As "Emendas Pix" têm sido objeto de discussão no STF, especialmente nas Ações Diretas de Inconstitucionalidade (ADIs) 7688, 7695 e 7697, sob relatoria do ministro Flávio Dino, que podem afetar a operacionalização dessa modalidade nos estados que a adotam.
Diferentemente de outros estados, Goiás não prevê emendas parlamentares coletivas ou de bancada. Estados como Minas Gerais, Amazonas e Santa Catarina adotaram essa modalidade, que permite a destinação conjunta de recursos por grupos de parlamentares, seguindo parâmetros similares aos da Constituição Federal.
Transparência
O estudo destaca que Goiás disponibiliza de forma transparente as informações sobre suas emendas parlamentares impositivas, tanto na Lei Orçamentária Anual quanto em seus portais de transparência. Esta prática contrasta com outros entes federados, como Pará, Belém, Teresina e Boa Vista, onde foi necessário estimar valores com base nos percentuais previstos na legislação e dados da Receita Corrente Líquida.
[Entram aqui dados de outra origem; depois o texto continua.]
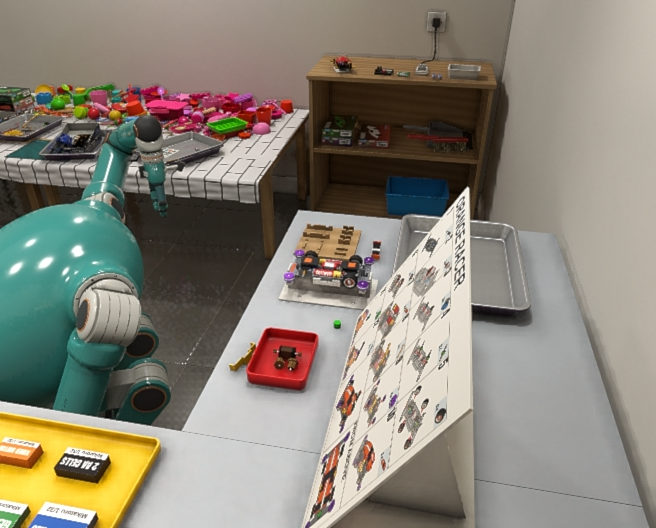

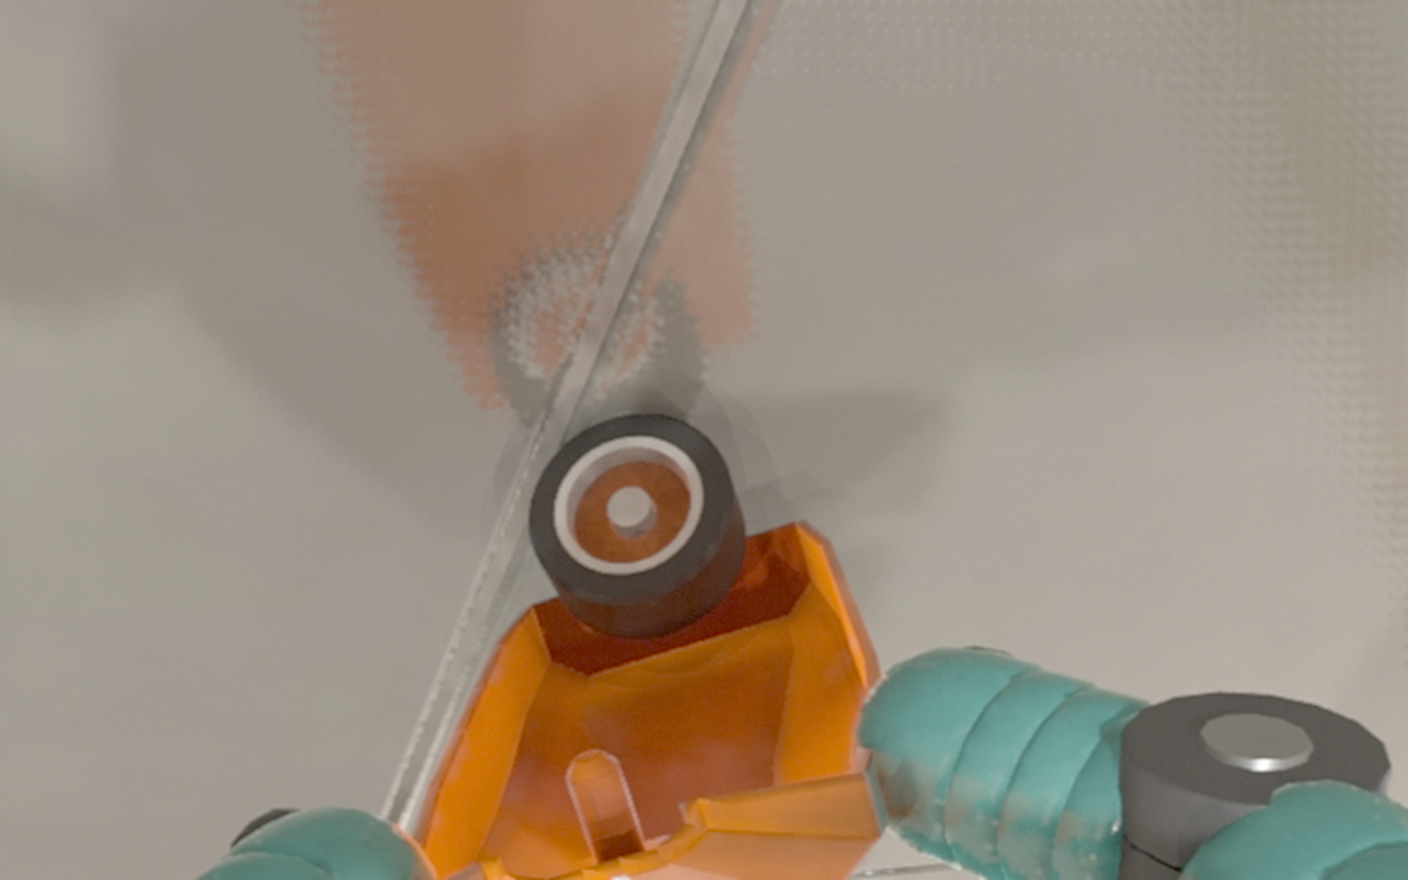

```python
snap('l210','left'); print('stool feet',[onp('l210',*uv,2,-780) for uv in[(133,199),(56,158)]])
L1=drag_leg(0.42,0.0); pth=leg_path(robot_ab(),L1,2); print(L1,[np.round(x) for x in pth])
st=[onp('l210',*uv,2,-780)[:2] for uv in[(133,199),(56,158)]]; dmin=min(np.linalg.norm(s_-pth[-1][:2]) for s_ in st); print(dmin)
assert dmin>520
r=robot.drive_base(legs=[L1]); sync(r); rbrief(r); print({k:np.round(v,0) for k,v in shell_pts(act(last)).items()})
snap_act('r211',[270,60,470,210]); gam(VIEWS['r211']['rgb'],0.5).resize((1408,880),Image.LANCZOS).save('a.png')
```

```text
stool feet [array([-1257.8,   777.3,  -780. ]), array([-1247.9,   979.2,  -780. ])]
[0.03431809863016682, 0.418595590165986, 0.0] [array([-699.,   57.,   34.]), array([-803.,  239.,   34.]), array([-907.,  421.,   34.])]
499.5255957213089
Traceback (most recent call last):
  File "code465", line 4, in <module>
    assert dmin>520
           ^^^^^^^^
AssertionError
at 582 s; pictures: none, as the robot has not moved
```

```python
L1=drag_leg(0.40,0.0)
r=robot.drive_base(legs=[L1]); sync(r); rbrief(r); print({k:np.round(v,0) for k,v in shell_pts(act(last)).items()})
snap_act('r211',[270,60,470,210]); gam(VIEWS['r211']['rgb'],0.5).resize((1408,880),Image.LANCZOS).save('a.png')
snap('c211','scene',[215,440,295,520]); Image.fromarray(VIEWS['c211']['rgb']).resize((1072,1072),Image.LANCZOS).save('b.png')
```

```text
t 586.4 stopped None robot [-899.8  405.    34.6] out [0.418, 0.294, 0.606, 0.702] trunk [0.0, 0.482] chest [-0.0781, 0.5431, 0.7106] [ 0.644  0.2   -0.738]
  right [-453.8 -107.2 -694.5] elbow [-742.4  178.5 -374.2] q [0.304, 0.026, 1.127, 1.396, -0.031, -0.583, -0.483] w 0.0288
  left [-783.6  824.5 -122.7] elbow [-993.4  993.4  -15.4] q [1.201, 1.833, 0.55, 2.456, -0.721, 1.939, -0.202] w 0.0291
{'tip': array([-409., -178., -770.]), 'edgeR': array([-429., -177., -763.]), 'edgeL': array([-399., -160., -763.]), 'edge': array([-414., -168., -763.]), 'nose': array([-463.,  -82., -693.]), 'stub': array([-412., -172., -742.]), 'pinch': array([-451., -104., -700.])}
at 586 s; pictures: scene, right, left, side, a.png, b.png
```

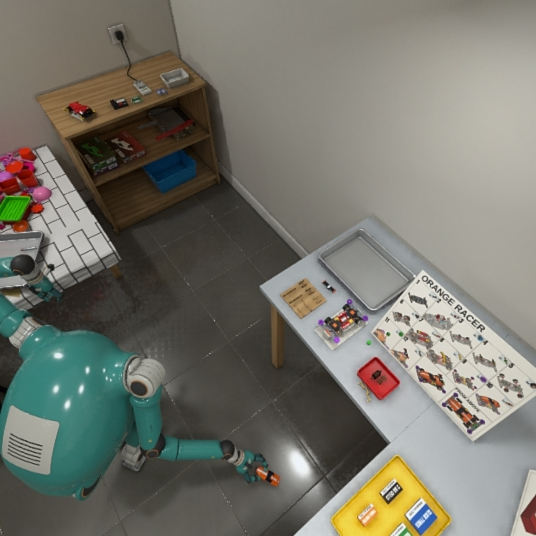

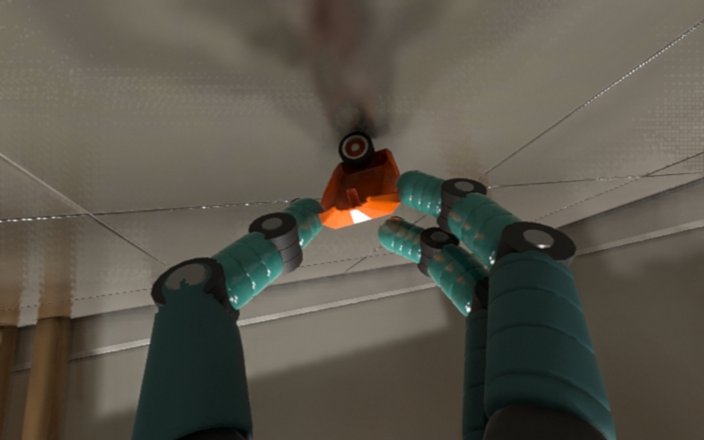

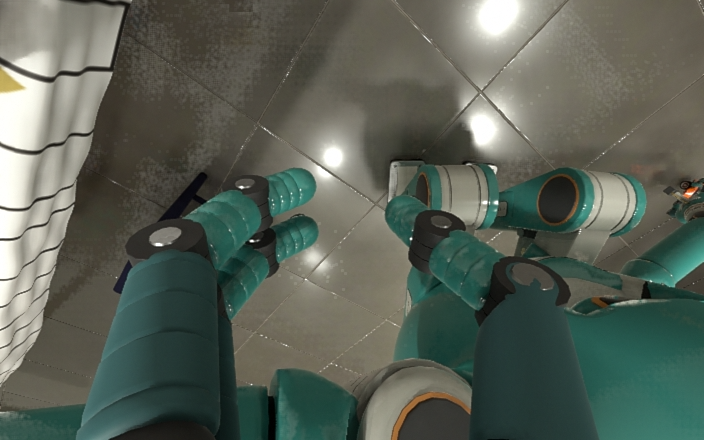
A transparência na divulgação dos valores das emendas parlamentares é fundamental para o controle social e acompanhamento da execução orçamentária pelos cidadãos, permitindo maior fiscalização sobre a aplicação dos recursos públicos destinados através dessas programações.
Desafios
O estudo aponta que a adoção de emendas parlamentares impositivas em âmbito estadual e municipal ainda se apresenta como tema cercado de controvérsias jurídicas e institucionais. Permanecem em aberto questões relevantes sobre os montantes que podem ser fixados nas respectivas leis orçamentárias, especialmente diante da ausência de consenso sobre a aplicação de percentuais estabelecidos na Constituição Federal aos legislativos estaduais e municipais.
O recente julgamento da ADI 7493 evidencia que a matéria continua em evolução interpretativa, o que mantém o debate aberto quanto à definição de limites adequados para estados e municípios. Para Goiás, que atualmente adota o percentual de 1,2% da RCL, a decisão do STF que estabeleceu 1,55% como limite pode exigir adequações futuras na legislação estadual.
A diversidade de parâmetros utilizados pelos diferentes entes federados - variando de 0,0041% até 2% da RCL - e o uso de bases de cálculo distintas da Receita Corrente Líquida em alguns casos podem ser alvo de questionamentos jurídicos, tendo em vista que a dissonância em relação ao padrão federal poderia ser caracterizada como violação ao princípio da simetria constitucional.
Perspectivas
Com mais de R$ 11 bilhões destinados às emendas parlamentares impositivas em estados e capitais brasileiras, o instrumento se consolida como importante mecanismo de participação do Poder Legislativo na definição de prioridades orçamentárias locais. Em Goiás, os R$ 531,6 milhões estaduais somados aos R$ 176,1 milhões de Goiânia representam recursos significativos para investimentos e políticas públicas.
O cenário aponta para a necessidade de maior uniformização das regras aplicáveis às emendas parlamentares impositivas nos entes subnacionais, respeitando-se o princípio da simetria constitucional e as decisões do STF. A evolução jurisprudencial indica que ajustes podem ser necessários nas legislações locais para adequação plena aos parâmetros constitucionais federais.
Para Goiás, a consolidação do instrumento das emendas parlamentares impositivas representa oportunidade de fortalecimento da participação legislativa no processo orçamentário, desde que mantida estrita observância às normas constitucionais e à jurisprudência do Supremo Tribunal Federal, garantindo segurança jurídica e efetividade na aplicação dos recursos públicos destinados através dessas programações orçamentárias.